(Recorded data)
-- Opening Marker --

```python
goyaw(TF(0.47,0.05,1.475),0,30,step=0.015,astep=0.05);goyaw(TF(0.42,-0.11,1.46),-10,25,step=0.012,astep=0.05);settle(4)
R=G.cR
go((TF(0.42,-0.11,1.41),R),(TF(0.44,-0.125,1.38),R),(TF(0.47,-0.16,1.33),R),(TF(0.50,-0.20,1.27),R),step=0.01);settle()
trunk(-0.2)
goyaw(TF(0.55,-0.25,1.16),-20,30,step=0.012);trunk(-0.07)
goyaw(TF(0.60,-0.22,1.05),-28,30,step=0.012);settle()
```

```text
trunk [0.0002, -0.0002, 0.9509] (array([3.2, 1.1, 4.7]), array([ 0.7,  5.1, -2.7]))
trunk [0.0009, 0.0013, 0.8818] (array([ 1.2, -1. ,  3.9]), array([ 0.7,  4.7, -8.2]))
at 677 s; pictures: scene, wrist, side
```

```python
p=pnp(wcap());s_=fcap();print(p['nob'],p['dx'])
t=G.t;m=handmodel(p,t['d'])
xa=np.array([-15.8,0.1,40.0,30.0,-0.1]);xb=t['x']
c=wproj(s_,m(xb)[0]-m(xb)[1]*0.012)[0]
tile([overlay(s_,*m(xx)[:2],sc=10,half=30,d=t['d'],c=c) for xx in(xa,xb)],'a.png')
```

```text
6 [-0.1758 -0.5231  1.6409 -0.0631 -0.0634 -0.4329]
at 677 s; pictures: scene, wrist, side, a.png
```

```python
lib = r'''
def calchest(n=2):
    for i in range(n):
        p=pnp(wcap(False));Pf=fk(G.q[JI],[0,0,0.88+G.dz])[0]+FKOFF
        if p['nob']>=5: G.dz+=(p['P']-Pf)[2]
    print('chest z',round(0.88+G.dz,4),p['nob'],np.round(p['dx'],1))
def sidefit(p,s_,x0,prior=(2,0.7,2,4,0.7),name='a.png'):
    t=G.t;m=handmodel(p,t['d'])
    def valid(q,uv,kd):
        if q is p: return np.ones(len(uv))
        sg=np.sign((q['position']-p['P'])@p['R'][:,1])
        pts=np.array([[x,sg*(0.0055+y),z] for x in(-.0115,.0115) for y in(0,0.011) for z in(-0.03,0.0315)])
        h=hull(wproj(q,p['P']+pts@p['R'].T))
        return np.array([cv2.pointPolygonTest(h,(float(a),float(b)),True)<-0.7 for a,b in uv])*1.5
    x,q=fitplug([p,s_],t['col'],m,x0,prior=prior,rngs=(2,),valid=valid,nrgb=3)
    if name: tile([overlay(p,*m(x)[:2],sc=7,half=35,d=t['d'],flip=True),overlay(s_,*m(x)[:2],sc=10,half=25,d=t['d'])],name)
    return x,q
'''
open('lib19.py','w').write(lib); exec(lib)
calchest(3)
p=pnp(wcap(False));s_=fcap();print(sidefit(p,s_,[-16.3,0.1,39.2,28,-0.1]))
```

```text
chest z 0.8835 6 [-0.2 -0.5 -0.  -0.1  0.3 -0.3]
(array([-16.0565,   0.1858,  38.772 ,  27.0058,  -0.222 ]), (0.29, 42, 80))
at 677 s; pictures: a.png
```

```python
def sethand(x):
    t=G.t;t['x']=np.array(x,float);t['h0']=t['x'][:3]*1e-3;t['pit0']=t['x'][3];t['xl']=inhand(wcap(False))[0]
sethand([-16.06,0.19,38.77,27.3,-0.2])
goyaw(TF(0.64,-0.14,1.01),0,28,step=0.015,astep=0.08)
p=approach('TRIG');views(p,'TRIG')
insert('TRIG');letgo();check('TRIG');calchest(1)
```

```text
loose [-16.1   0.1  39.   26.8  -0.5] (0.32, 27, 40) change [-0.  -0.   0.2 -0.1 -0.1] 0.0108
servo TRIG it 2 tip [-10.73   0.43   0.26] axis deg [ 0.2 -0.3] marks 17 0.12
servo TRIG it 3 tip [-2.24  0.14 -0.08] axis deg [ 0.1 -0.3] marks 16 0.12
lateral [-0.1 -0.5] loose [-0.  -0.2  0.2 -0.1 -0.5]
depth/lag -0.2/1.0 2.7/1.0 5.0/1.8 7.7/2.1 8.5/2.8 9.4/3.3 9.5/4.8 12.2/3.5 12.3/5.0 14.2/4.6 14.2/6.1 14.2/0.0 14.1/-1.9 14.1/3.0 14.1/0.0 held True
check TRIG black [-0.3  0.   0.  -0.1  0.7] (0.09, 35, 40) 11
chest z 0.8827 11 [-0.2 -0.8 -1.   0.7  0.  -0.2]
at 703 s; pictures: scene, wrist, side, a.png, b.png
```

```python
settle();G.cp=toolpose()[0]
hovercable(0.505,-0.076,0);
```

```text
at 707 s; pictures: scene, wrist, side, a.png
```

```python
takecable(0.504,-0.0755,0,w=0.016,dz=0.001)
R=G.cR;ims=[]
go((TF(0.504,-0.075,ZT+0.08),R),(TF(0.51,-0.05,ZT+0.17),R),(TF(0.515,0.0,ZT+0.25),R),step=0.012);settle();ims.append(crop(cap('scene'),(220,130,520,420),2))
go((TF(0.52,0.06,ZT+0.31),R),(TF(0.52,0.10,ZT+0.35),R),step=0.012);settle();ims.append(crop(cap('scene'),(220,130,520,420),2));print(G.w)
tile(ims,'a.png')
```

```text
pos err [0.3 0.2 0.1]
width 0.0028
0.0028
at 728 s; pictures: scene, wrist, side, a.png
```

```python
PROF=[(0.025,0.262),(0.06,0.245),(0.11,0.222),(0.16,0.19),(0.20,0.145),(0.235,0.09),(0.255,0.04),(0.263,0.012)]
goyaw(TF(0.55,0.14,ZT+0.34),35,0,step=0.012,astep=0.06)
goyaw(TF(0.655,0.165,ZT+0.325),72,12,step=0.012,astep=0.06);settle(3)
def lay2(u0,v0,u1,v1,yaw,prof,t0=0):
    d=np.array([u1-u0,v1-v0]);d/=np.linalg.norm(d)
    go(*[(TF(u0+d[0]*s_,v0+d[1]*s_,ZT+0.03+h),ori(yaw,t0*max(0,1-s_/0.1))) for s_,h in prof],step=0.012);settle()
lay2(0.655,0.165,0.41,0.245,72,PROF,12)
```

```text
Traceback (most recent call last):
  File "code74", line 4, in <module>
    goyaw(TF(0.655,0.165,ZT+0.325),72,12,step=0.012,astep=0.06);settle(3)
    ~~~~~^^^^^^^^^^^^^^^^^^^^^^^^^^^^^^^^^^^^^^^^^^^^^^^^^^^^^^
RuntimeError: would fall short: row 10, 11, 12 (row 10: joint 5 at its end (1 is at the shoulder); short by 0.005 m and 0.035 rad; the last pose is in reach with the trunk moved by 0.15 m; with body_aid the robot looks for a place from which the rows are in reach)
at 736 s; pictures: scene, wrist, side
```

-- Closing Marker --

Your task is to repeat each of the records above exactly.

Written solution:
```python
goyaw(TF(0.47,0.05,1.475),0,30,step=0.015,astep=0.05);goyaw(TF(0.42,-0.11,1.46),-10,25,step=0.012,astep=0.05);settle(4)
R=G.cR
go((TF(0.42,-0.11,1.41),R),(TF(0.44,-0.125,1.38),R),(TF(0.47,-0.16,1.33),R),(TF(0.50,-0.20,1.27),R),step=0.01);settle()
trunk(-0.2)
goyaw(TF(0.55,-0.25,1.16),-20,30,step=0.012);trunk(-0.07)
goyaw(TF(0.60,-0.22,1.05),-28,30,step=0.012);settle()
```

```text
trunk [0.0002, -0.0002, 0.9509] (array([3.2, 1.1, 4.7]), array([ 0.7,  5.1, -2.7]))
trunk [0.0009, 0.0013, 0.8818] (array([ 1.2, -1. ,  3.9]), array([ 0.7,  4.7, -8.2]))
at 677 s; pictures: scene, wrist, side
```

```python
p=pnp(wcap());s_=fcap();print(p['nob'],p['dx'])
t=G.t;m=handmodel(p,t['d'])
xa=np.array([-15.8,0.1,40.0,30.0,-0.1]);xb=t['x']
c=wproj(s_,m(xb)[0]-m(xb)[1]*0.012)[0]
tile([overlay(s_,*m(xx)[:2],sc=10,half=30,d=t['d'],c=c) for xx in(xa,xb)],'a.png')
```

```text
6 [-0.1758 -0.5231  1.6409 -0.0631 -0.0634 -0.4329]
at 677 s; pictures: scene, wrist, side, a.png
```

```python
lib = r'''
def calchest(n=2):
    for i in range(n):
        p=pnp(wcap(False));Pf=fk(G.q[JI],[0,0,0.88+G.dz])[0]+FKOFF
        if p['nob']>=5: G.dz+=(p['P']-Pf)[2]
    print('chest z',round(0.88+G.dz,4),p['nob'],np.round(p['dx'],1))
def sidefit(p,s_,x0,prior=(2,0.7,2,4,0.7),name='a.png'):
    t=G.t;m=handmodel(p,t['d'])
    def valid(q,uv,kd):
        if q is p: return np.ones(len(uv))
        sg=np.sign((q['position']-p['P'])@p['R'][:,1])
        pts=np.array([[x,sg*(0.0055+y),z] for x in(-.0115,.0115) for y in(0,0.011) for z in(-0.03,0.0315)])
        h=hull(wproj(q,p['P']+pts@p['R'].T))
        return np.array([cv2.pointPolygonTest(h,(float(a),float(b)),True)<-0.7 for a,b in uv])*1.5
    x,q=fitplug([p,s_],t['col'],m,x0,prior=prior,rngs=(2,),valid=valid,nrgb=3)
    if name: tile([overlay(p,*m(x)[:2],sc=7,half=35,d=t['d'],flip=True),overlay(s_,*m(x)[:2],sc=10,half=25,d=t['d'])],name)
    return x,q
'''
open('lib19.py','w').write(lib); exec(lib)
calchest(3)
p=pnp(wcap(False));s_=fcap();print(sidefit(p,s_,[-16.3,0.1,39.2,28,-0.1]))
```

```text
chest z 0.8835 6 [-0.2 -0.5 -0.  -0.1  0.3 -0.3]
(array([-16.0565,   0.1858,  38.772 ,  27.0058,  -0.222 ]), (0.29, 42, 80))
at 677 s; pictures: a.png
```

```python
def sethand(x):
    t=G.t;t['x']=np.array(x,float);t['h0']=t['x'][:3]*1e-3;t['pit0']=t['x'][3];t['xl']=inhand(wcap(False))[0]
sethand([-16.06,0.19,38.77,27.3,-0.2])
goyaw(TF(0.64,-0.14,1.01),0,28,step=0.015,astep=0.08)
p=approach('TRIG');views(p,'TRIG')
insert('TRIG');letgo();check('TRIG');calchest(1)
```

```text
loose [-16.1   0.1  39.   26.8  -0.5] (0.32, 27, 40) change [-0.  -0.   0.2 -0.1 -0.1] 0.0108
servo TRIG it 2 tip [-10.73   0.43   0.26] axis deg [ 0.2 -0.3] marks 17 0.12
servo TRIG it 3 tip [-2.24  0.14 -0.08] axis deg [ 0.1 -0.3] marks 16 0.12
lateral [-0.1 -0.5] loose [-0.  -0.2  0.2 -0.1 -0.5]
depth/lag -0.2/1.0 2.7/1.0 5.0/1.8 7.7/2.1 8.5/2.8 9.4/3.3 9.5/4.8 12.2/3.5 12.3/5.0 14.2/4.6 14.2/6.1 14.2/0.0 14.1/-1.9 14.1/3.0 14.1/0.0 held True
check TRIG black [-0.3  0.   0.  -0.1  0.7] (0.09, 35, 40) 11
chest z 0.8827 11 [-0.2 -0.8 -1.   0.7  0.  -0.2]
at 703 s; pictures: scene, wrist, side, a.png, b.png
```

```python
settle();G.cp=toolpose()[0]
hovercable(0.505,-0.076,0);
```

```text
at 707 s; pictures: scene, wrist, side, a.png
```

```python
takecable(0.504,-0.0755,0,w=0.016,dz=0.001)
R=G.cR;ims=[]
go((TF(0.504,-0.075,ZT+0.08),R),(TF(0.51,-0.05,ZT+0.17),R),(TF(0.515,0.0,ZT+0.25),R),step=0.012);settle();ims.append(crop(cap('scene'),(220,130,520,420),2))
go((TF(0.52,0.06,ZT+0.31),R),(TF(0.52,0.10,ZT+0.35),R),step=0.012);settle();ims.append(crop(cap('scene'),(220,130,520,420),2));print(G.w)
tile(ims,'a.png')
```

```text
pos err [0.3 0.2 0.1]
width 0.0028
0.0028
at 728 s; pictures: scene, wrist, side, a.png
```

```python
PROF=[(0.025,0.262),(0.06,0.245),(0.11,0.222),(0.16,0.19),(0.20,0.145),(0.235,0.09),(0.255,0.04),(0.263,0.012)]
goyaw(TF(0.55,0.14,ZT+0.34),35,0,step=0.012,astep=0.06)
goyaw(TF(0.655,0.165,ZT+0.325),72,12,step=0.012,astep=0.06);settle(3)
def lay2(u0,v0,u1,v1,yaw,prof,t0=0):
    d=np.array([u1-u0,v1-v0]);d/=np.linalg.norm(d)
    go(*[(TF(u0+d[0]*s_,v0+d[1]*s_,ZT+0.03+h),ori(yaw,t0*max(0,1-s_/0.1))) for s_,h in prof],step=0.012);settle()
lay2(0.655,0.165,0.41,0.245,72,PROF,12)
```

```text
Traceback (most recent call last):
  File "code74", line 4, in <module>
    goyaw(TF(0.655,0.165,ZT+0.325),72,12,step=0.012,astep=0.06);settle(3)
    ~~~~~^^^^^^^^^^^^^^^^^^^^^^^^^^^^^^^^^^^^^^^^^^^^^^^^^^^^^^
RuntimeError: would fall short: row 10, 11, 12 (row 10: joint 5 at its end (1 is at the shoulder); short by 0.005 m and 0.035 rad; the last pose is in reach with the trunk moved by 0.15 m; with body_aid the robot looks for a place from which the rows are in reach)
at 736 s; pictures: scene, wrist, side
```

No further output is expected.